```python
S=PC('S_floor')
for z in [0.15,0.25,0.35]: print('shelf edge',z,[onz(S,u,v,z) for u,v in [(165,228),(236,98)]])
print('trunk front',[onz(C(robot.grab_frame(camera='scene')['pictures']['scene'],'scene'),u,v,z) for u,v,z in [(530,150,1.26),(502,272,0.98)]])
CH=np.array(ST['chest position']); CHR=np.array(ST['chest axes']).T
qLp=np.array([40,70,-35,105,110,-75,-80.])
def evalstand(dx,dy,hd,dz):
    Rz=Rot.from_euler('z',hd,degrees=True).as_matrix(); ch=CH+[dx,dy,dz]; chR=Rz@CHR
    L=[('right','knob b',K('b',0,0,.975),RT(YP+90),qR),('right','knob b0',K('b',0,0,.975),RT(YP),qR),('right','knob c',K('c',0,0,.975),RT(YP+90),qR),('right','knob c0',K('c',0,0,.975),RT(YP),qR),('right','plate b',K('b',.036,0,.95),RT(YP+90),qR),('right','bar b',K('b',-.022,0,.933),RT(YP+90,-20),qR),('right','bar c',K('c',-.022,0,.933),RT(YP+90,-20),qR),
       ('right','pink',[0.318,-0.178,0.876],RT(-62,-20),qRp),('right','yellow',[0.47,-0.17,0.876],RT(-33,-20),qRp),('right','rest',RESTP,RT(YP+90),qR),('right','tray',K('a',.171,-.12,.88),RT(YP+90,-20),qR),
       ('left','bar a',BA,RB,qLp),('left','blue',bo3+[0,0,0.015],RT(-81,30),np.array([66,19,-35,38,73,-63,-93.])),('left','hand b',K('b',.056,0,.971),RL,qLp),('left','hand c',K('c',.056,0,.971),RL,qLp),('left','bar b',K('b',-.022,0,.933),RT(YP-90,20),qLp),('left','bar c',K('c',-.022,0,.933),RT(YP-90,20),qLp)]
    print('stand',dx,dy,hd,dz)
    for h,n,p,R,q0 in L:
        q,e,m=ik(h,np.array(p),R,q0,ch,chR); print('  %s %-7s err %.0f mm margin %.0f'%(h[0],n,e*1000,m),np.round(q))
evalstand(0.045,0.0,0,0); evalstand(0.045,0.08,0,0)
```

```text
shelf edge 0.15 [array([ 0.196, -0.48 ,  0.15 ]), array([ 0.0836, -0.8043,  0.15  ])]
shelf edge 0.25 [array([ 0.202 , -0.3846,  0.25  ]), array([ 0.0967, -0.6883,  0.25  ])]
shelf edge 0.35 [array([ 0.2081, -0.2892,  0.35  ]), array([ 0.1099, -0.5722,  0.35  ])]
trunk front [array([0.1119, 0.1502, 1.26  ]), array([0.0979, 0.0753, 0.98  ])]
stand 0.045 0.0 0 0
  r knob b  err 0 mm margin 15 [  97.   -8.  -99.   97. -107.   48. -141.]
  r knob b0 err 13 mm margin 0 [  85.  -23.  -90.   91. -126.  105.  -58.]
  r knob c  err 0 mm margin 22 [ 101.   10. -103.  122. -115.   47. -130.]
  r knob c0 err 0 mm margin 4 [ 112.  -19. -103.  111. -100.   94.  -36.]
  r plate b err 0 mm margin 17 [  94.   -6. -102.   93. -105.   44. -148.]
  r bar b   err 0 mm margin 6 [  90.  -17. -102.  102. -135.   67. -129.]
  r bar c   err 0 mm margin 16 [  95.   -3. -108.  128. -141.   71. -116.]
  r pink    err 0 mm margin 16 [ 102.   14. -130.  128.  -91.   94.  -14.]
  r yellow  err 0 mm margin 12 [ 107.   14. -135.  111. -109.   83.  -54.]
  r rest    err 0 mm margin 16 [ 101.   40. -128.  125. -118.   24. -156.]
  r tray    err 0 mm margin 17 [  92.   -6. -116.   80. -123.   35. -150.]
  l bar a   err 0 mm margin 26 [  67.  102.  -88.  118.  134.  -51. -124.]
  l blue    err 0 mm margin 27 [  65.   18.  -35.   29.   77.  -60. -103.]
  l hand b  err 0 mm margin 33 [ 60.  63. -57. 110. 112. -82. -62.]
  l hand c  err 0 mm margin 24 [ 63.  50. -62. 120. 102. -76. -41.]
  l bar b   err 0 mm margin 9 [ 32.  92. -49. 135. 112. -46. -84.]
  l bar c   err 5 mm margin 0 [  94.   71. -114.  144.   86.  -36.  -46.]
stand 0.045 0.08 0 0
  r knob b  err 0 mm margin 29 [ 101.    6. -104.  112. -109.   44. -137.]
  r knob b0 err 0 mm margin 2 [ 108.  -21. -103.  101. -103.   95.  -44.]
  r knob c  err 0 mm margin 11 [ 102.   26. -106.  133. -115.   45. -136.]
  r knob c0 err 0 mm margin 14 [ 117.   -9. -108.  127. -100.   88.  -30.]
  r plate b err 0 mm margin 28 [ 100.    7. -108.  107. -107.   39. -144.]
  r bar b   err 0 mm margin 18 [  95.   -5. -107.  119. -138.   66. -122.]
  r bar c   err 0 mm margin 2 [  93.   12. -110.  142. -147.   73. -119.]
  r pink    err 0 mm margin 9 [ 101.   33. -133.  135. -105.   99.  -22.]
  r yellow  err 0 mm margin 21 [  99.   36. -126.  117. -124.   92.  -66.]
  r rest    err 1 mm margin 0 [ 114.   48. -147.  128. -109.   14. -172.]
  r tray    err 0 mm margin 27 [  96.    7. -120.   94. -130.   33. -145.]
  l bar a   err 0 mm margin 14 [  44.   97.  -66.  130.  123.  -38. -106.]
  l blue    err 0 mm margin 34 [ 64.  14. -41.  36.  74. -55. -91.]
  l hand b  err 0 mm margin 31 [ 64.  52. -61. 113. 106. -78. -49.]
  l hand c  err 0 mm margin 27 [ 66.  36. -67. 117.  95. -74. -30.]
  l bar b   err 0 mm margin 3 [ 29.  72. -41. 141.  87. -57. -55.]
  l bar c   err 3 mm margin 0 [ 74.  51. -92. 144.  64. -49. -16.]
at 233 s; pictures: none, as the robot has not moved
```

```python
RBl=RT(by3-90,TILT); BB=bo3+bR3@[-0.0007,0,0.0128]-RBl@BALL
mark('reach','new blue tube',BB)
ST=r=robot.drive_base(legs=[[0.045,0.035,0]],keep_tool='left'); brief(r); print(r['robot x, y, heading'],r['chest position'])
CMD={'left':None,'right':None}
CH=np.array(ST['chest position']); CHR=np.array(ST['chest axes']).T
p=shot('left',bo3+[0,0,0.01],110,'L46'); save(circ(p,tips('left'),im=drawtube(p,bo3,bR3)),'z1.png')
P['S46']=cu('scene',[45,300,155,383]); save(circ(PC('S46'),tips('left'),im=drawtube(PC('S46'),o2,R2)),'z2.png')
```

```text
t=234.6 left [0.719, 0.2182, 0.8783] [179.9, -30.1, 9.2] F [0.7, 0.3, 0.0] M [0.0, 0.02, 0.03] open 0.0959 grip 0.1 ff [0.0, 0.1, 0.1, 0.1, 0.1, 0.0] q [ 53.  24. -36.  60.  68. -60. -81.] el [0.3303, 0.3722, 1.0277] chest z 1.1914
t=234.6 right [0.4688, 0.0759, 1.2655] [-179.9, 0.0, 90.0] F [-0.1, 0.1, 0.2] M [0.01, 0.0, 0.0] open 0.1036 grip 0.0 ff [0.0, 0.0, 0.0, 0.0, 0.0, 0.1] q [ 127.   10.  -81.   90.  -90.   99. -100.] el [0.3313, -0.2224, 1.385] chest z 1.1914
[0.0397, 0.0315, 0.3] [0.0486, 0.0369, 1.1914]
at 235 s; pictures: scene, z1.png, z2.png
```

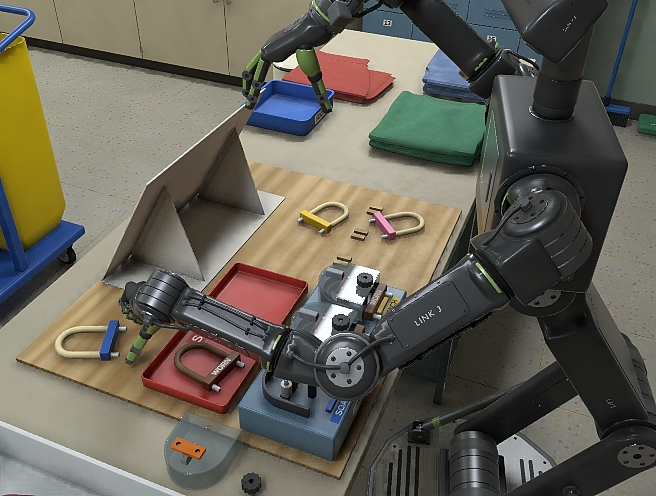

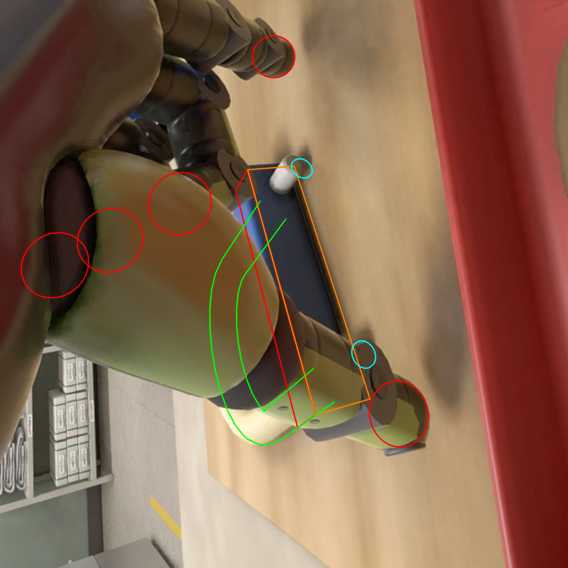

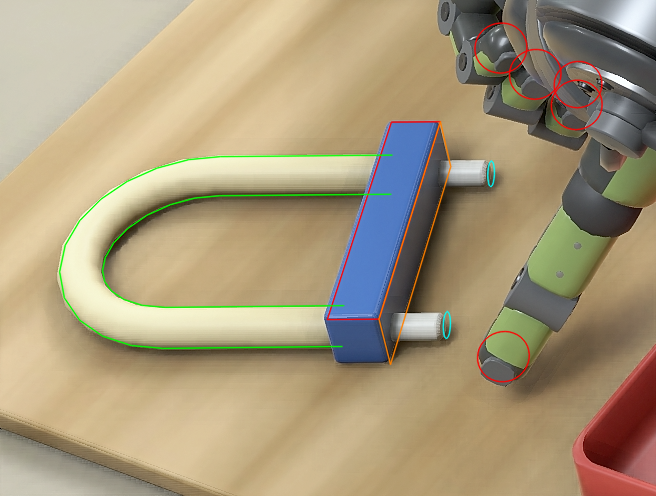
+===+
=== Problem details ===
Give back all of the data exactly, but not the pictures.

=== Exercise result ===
```python
S=PC('S_floor')
for z in [0.15,0.25,0.35]: print('shelf edge',z,[onz(S,u,v,z) for u,v in [(165,228),(236,98)]])
print('trunk front',[onz(C(robot.grab_frame(camera='scene')['pictures']['scene'],'scene'),u,v,z) for u,v,z in [(530,150,1.26),(502,272,0.98)]])
CH=np.array(ST['chest position']); CHR=np.array(ST['chest axes']).T
qLp=np.array([40,70,-35,105,110,-75,-80.])
def evalstand(dx,dy,hd,dz):
    Rz=Rot.from_euler('z',hd,degrees=True).as_matrix(); ch=CH+[dx,dy,dz]; chR=Rz@CHR
    L=[('right','knob b',K('b',0,0,.975),RT(YP+90),qR),('right','knob b0',K('b',0,0,.975),RT(YP),qR),('right','knob c',K('c',0,0,.975),RT(YP+90),qR),('right','knob c0',K('c',0,0,.975),RT(YP),qR),('right','plate b',K('b',.036,0,.95),RT(YP+90),qR),('right','bar b',K('b',-.022,0,.933),RT(YP+90,-20),qR),('right','bar c',K('c',-.022,0,.933),RT(YP+90,-20),qR),
       ('right','pink',[0.318,-0.178,0.876],RT(-62,-20),qRp),('right','yellow',[0.47,-0.17,0.876],RT(-33,-20),qRp),('right','rest',RESTP,RT(YP+90),qR),('right','tray',K('a',.171,-.12,.88),RT(YP+90,-20),qR),
       ('left','bar a',BA,RB,qLp),('left','blue',bo3+[0,0,0.015],RT(-81,30),np.array([66,19,-35,38,73,-63,-93.])),('left','hand b',K('b',.056,0,.971),RL,qLp),('left','hand c',K('c',.056,0,.971),RL,qLp),('left','bar b',K('b',-.022,0,.933),RT(YP-90,20),qLp),('left','bar c',K('c',-.022,0,.933),RT(YP-90,20),qLp)]
    print('stand',dx,dy,hd,dz)
    for h,n,p,R,q0 in L:
        q,e,m=ik(h,np.array(p),R,q0,ch,chR); print('  %s %-7s err %.0f mm margin %.0f'%(h[0],n,e*1000,m),np.round(q))
evalstand(0.045,0.0,0,0); evalstand(0.045,0.08,0,0)
```

```text
shelf edge 0.15 [array([ 0.196, -0.48 ,  0.15 ]), array([ 0.0836, -0.8043,  0.15  ])]
shelf edge 0.25 [array([ 0.202 , -0.3846,  0.25  ]), array([ 0.0967, -0.6883,  0.25  ])]
shelf edge 0.35 [array([ 0.2081, -0.2892,  0.35  ]), array([ 0.1099, -0.5722,  0.35  ])]
trunk front [array([0.1119, 0.1502, 1.26  ]), array([0.0979, 0.0753, 0.98  ])]
stand 0.045 0.0 0 0
  r knob b  err 0 mm margin 15 [  97.   -8.  -99.   97. -107.   48. -141.]
  r knob b0 err 13 mm margin 0 [  85.  -23.  -90.   91. -126.  105.  -58.]
  r knob c  err 0 mm margin 22 [ 101.   10. -103.  122. -115.   47. -130.]
  r knob c0 err 0 mm margin 4 [ 112.  -19. -103.  111. -100.   94.  -36.]
  r plate b err 0 mm margin 17 [  94.   -6. -102.   93. -105.   44. -148.]
  r bar b   err 0 mm margin 6 [  90.  -17. -102.  102. -135.   67. -129.]
  r bar c   err 0 mm margin 16 [  95.   -3. -108.  128. -141.   71. -116.]
  r pink    err 0 mm margin 16 [ 102.   14. -130.  128.  -91.   94.  -14.]
  r yellow  err 0 mm margin 12 [ 107.   14. -135.  111. -109.   83.  -54.]
  r rest    err 0 mm margin 16 [ 101.   40. -128.  125. -118.   24. -156.]
  r tray    err 0 mm margin 17 [  92.   -6. -116.   80. -123.   35. -150.]
  l bar a   err 0 mm margin 26 [  67.  102.  -88.  118.  134.  -51. -124.]
  l blue    err 0 mm margin 27 [  65.   18.  -35.   29.   77.  -60. -103.]
  l hand b  err 0 mm margin 33 [ 60.  63. -57. 110. 112. -82. -62.]
  l hand c  err 0 mm margin 24 [ 63.  50. -62. 120. 102. -76. -41.]
  l bar b   err 0 mm margin 9 [ 32.  92. -49. 135. 112. -46. -84.]
  l bar c   err 5 mm margin 0 [  94.   71. -114.  144.   86.  -36.  -46.]
stand 0.045 0.08 0 0
  r knob b  err 0 mm margin 29 [ 101.    6. -104.  112. -109.   44. -137.]
  r knob b0 err 0 mm margin 2 [ 108.  -21. -103.  101. -103.   95.  -44.]
  r knob c  err 0 mm margin 11 [ 102.   26. -106.  133. -115.   45. -136.]
  r knob c0 err 0 mm margin 14 [ 117.   -9. -108.  127. -100.   88.  -30.]
  r plate b err 0 mm margin 28 [ 100.    7. -108.  107. -107.   39. -144.]
  r bar b   err 0 mm margin 18 [  95.   -5. -107.  119. -138.   66. -122.]
  r bar c   err 0 mm margin 2 [  93.   12. -110.  142. -147.   73. -119.]
  r pink    err 0 mm margin 9 [ 101.   33. -133.  135. -105.   99.  -22.]
  r yellow  err 0 mm margin 21 [  99.   36. -126.  117. -124.   92.  -66.]
  r rest    err 1 mm margin 0 [ 114.   48. -147.  128. -109.   14. -172.]
  r tray    err 0 mm margin 27 [  96.    7. -120.   94. -130.   33. -145.]
  l bar a   err 0 mm margin 14 [  44.   97.  -66.  130.  123.  -38. -106.]
  l blue    err 0 mm margin 34 [ 64.  14. -41.  36.  74. -55. -91.]
  l hand b  err 0 mm margin 31 [ 64.  52. -61. 113. 106. -78. -49.]
  l hand c  err 0 mm margin 27 [ 66.  36. -67. 117.  95. -74. -30.]
  l bar b   err 0 mm margin 3 [ 29.  72. -41. 141.  87. -57. -55.]
  l bar c   err 3 mm margin 0 [ 74.  51. -92. 144.  64. -49. -16.]
at 233 s; pictures: none, as the robot has not moved
```

```python
RBl=RT(by3-90,TILT); BB=bo3+bR3@[-0.0007,0,0.0128]-RBl@BALL
mark('reach','new blue tube',BB)
ST=r=robot.drive_base(legs=[[0.045,0.035,0]],keep_tool='left'); brief(r); print(r['robot x, y, heading'],r['chest position'])
CMD={'left':None,'right':None}
CH=np.array(ST['chest position']); CHR=np.array(ST['chest axes']).T
p=shot('left',bo3+[0,0,0.01],110,'L46'); save(circ(p,tips('left'),im=drawtube(p,bo3,bR3)),'z1.png')
P['S46']=cu('scene',[45,300,155,383]); save(circ(PC('S46'),tips('left'),im=drawtube(PC('S46'),o2,R2)),'z2.png')
```

```text
t=234.6 left [0.719, 0.2182, 0.8783] [179.9, -30.1, 9.2] F [0.7, 0.3, 0.0] M [0.0, 0.02, 0.03] open 0.0959 grip 0.1 ff [0.0, 0.1, 0.1, 0.1, 0.1, 0.0] q [ 53.  24. -36.  60.  68. -60. -81.] el [0.3303, 0.3722, 1.0277] chest z 1.1914
t=234.6 right [0.4688, 0.0759, 1.2655] [-179.9, 0.0, 90.0] F [-0.1, 0.1, 0.2] M [0.01, 0.0, 0.0] open 0.1036 grip 0.0 ff [0.0, 0.0, 0.0, 0.0, 0.0, 0.1] q [ 127.   10.  -81.   90.  -90.   99. -100.] el [0.3313, -0.2224, 1.385] chest z 1.1914
[0.0397, 0.0315, 0.3] [0.0486, 0.0369, 1.1914]
at 235 s; pictures: scene, z1.png, z2.png
```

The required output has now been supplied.